HealthBody Image Miss Universe 2021: Can The Celebration Of Beauty Be Removed From Political Accountability?

Miss Universe 2021: Can The Celebration Of Beauty Be Removed From Political Accountability?

The Miss Universe 2021 event raises relevant questions about the political accountability of pageants and the celebration of beauty itself

Harnaaz Kaur Sandhu, was recently crowned Miss Universe 2021 in a historical feat, where she brought the title home to India after twenty-one years, the last being by Lara Dutta in 2000. While this is indeed a celebratory occasion for the recipient, and a proud and nostalgic moment for the country, it is also perhaps a moment for introspection on what these titles mean and what the implications of having such pageants are in the first place.

While the world is run amok by uncountable beauty pageants, it is the Big Four that still commands media attention and glamour. They include, the Miss World, Miss Universe, Miss Earth and Miss International with Miss World being the oldest and the Miss Universe being a close second. While beauty pageants originally started by judging and ranking participants on the basis of their physical attributes, today they aim at painting a more holistic picture by focusing on the contestants’ personality, intelligence, talent, character and involvement in social welfare activities, besides their physical attributes. Nonetheless, we must scrutinise whether this shift has really changed the homogenisation of beauty or addressed the problematic politics of such events at all.

Miss Universe 2021: South Africa Lalela Mswane finish third as Harnaaz  Sandhu of India win dis year edition of di pageant - BBC News Pidgin
Harnaaz Sandhu at the Miss Universe 2021 Image: BBC

The idea of beauty and its problematic homogenisation

To adhere to the standards of beauty, which are homogenised and standardised across cultures or to not adhere to them – that is perhaps the most relevant question that comes to mind when one thinks of the idea of beauty itself. Beauty, especially that of women, is often deemed as the singularity of their existence where they are stripped off all other traits and characters. They lose all essences that define them to be represented just by their beauty. Thus, a beautiful woman in our collective psyche cannot be athletic, muscular, artistic and heavens forbid, politically opinionated. One only has to glance at the sea of jokes surrounding the beautiful blonde woman to understand the idea.

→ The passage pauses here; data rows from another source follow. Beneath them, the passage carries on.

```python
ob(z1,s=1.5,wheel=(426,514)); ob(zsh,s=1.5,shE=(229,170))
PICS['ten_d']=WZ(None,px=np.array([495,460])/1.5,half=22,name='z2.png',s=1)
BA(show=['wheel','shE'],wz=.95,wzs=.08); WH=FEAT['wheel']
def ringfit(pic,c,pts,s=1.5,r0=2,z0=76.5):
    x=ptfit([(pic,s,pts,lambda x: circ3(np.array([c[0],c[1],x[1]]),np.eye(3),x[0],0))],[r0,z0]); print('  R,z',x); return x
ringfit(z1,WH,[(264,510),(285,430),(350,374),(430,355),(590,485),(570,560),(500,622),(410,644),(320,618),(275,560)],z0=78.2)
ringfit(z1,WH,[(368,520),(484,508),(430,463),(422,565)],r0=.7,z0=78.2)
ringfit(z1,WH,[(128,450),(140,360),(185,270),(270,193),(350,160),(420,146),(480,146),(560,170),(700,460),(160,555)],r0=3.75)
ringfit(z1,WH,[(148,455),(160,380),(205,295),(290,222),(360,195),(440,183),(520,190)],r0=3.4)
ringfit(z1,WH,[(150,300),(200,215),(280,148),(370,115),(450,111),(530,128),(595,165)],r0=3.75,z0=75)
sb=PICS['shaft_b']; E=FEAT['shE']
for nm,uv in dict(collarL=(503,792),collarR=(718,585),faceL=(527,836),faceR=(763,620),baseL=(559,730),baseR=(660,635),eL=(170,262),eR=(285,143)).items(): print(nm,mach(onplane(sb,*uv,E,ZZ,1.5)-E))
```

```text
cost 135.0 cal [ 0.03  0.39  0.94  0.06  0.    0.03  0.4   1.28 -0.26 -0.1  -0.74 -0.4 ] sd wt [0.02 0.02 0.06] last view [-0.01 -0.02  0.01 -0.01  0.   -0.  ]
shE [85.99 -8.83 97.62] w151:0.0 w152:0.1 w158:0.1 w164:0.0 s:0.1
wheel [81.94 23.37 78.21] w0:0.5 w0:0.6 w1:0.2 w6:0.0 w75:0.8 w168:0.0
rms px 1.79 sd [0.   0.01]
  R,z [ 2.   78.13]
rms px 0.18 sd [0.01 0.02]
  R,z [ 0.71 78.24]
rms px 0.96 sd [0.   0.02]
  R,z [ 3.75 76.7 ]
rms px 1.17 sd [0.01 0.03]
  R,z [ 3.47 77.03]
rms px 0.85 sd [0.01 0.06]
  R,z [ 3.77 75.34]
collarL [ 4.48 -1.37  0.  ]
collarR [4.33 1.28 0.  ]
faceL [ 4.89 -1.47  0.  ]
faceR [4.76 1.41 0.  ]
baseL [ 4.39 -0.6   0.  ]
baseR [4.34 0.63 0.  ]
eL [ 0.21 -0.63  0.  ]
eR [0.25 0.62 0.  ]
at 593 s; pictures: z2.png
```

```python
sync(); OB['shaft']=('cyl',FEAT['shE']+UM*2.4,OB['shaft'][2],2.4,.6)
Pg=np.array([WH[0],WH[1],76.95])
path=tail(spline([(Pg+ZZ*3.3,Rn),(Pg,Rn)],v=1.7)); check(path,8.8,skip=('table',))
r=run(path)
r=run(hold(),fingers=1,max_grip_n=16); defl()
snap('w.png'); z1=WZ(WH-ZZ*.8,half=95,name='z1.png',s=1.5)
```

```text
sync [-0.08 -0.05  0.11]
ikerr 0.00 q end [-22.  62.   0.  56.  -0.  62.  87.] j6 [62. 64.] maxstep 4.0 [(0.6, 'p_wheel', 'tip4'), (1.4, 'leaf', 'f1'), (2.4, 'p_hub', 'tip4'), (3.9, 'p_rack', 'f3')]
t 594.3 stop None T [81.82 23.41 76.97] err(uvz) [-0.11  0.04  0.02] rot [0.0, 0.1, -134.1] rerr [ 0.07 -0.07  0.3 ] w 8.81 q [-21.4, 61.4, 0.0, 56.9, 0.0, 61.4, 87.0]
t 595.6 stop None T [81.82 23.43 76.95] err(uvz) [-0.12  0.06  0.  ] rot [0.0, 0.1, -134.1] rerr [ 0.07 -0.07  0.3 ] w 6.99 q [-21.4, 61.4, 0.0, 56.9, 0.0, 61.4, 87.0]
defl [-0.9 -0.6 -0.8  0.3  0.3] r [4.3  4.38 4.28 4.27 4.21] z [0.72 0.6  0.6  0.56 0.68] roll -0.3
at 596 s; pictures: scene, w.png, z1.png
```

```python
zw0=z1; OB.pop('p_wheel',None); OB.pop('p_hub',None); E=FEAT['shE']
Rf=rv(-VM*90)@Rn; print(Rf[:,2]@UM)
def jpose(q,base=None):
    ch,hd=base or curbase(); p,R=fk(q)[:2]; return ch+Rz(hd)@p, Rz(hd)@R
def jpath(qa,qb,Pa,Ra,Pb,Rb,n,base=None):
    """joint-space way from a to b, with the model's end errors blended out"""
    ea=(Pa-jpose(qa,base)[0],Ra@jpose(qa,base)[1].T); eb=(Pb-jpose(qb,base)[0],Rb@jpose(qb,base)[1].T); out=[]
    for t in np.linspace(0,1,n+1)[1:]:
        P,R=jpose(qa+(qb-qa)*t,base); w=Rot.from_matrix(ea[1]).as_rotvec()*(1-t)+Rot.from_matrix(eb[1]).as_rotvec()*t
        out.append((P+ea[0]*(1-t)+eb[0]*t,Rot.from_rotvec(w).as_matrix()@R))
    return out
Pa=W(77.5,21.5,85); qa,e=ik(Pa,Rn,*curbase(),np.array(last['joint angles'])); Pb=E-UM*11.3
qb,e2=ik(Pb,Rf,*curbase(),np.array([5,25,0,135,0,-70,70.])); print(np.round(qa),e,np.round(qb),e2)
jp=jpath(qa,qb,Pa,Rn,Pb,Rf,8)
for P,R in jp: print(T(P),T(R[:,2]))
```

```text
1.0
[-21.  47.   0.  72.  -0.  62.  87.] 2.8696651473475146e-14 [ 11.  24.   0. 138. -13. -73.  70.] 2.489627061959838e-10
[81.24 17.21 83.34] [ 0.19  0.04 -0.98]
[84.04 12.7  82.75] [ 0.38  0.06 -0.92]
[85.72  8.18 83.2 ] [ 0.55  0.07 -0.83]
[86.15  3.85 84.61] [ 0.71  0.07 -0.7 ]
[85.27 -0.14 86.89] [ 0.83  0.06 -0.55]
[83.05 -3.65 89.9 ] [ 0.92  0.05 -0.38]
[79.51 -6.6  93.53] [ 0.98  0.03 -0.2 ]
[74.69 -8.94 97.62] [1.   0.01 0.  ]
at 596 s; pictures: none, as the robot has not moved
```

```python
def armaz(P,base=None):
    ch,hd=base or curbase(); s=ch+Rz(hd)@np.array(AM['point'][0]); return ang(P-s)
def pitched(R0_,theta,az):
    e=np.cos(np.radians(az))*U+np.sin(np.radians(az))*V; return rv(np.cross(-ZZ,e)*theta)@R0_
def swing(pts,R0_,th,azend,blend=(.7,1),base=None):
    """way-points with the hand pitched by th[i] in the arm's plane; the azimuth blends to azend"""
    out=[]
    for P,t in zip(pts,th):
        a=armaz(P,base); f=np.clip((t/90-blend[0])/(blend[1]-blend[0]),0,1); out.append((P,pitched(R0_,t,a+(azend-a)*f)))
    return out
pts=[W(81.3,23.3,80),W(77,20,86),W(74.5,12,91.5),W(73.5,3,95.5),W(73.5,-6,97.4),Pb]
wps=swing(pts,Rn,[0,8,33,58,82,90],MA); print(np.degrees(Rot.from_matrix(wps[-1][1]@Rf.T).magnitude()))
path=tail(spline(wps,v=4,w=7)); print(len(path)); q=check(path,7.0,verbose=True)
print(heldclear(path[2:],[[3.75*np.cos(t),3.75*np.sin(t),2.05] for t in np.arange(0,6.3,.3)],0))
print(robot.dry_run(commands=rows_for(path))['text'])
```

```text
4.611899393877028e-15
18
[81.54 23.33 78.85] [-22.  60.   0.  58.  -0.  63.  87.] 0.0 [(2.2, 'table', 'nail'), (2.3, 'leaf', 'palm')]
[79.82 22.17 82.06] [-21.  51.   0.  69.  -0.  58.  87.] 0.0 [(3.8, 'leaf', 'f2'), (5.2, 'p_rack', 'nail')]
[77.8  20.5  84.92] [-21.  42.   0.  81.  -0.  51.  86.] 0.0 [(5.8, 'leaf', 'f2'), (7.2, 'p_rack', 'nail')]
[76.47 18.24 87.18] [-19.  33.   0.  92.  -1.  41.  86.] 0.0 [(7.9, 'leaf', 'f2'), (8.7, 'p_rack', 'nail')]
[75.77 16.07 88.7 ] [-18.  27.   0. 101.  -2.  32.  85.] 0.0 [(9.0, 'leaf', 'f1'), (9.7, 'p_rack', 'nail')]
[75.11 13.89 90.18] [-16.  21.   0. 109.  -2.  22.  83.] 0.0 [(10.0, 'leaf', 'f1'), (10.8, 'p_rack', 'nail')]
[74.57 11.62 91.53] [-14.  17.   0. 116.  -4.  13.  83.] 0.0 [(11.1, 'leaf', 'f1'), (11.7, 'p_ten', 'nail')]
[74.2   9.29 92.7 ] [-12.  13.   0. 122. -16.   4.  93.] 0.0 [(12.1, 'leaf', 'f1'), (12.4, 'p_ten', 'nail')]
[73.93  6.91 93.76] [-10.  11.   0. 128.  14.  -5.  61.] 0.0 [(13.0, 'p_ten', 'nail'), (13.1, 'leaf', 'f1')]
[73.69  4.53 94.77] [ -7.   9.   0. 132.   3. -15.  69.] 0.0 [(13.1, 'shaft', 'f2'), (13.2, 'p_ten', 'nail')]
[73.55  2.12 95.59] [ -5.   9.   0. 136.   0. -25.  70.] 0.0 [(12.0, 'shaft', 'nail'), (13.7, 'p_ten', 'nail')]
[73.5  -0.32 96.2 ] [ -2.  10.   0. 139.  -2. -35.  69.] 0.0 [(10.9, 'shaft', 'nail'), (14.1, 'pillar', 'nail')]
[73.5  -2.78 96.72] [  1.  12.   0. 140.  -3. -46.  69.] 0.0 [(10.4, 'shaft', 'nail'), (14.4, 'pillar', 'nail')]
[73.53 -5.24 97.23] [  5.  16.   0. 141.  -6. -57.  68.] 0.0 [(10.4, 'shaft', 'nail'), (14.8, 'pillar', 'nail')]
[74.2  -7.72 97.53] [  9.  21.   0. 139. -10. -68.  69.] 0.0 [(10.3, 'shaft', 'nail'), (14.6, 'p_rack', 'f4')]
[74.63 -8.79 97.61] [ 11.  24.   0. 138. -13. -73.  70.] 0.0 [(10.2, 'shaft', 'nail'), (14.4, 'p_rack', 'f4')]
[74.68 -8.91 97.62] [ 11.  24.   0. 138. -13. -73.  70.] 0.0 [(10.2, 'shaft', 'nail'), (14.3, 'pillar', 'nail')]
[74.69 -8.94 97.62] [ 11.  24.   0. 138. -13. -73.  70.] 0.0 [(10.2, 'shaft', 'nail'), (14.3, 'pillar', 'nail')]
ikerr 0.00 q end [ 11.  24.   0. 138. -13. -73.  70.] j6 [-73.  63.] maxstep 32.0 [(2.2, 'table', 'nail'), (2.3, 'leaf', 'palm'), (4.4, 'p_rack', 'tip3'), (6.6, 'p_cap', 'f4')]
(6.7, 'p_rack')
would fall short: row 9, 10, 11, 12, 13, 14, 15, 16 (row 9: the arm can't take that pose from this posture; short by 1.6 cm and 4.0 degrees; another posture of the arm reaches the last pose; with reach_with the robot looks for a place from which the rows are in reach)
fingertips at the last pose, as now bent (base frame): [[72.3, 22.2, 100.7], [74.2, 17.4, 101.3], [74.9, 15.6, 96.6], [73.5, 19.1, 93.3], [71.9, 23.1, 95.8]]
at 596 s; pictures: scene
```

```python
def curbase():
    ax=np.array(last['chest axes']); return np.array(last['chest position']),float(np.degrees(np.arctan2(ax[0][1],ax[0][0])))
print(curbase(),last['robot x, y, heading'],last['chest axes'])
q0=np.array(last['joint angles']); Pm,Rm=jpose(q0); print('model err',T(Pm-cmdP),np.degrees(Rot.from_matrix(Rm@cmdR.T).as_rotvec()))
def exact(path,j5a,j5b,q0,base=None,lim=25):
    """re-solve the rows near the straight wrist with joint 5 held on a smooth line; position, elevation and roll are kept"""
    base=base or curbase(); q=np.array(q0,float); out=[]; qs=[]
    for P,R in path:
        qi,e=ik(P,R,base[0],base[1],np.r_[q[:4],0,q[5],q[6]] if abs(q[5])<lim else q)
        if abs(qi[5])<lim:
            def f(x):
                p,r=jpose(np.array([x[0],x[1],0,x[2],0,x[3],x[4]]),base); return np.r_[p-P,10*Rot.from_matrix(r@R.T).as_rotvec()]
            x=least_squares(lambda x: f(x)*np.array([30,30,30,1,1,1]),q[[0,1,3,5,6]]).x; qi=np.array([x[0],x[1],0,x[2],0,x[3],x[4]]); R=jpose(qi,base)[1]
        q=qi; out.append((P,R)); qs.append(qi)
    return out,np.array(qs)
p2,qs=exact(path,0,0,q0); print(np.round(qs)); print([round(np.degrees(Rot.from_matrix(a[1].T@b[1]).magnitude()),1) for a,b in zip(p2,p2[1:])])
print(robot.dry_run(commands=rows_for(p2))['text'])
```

On the other end of the spectrum are women who aren’t “beautiful”, yet these women too spend financial, emotional, physical and cognitive labor into the act of becoming beautiful. American feminist author and journalist Naomi Wolf, in her critically acclaimed book, The Beauty Myth, succinctly puts it, “The more legal and material hindrances women have broken through, the more strictly and heavily and cruelly images of female beauty have come to weigh upon us… cosmetic surgery became the fastest-growing specialty… Pornography became the main media category, ahead of legitimate films and records combined…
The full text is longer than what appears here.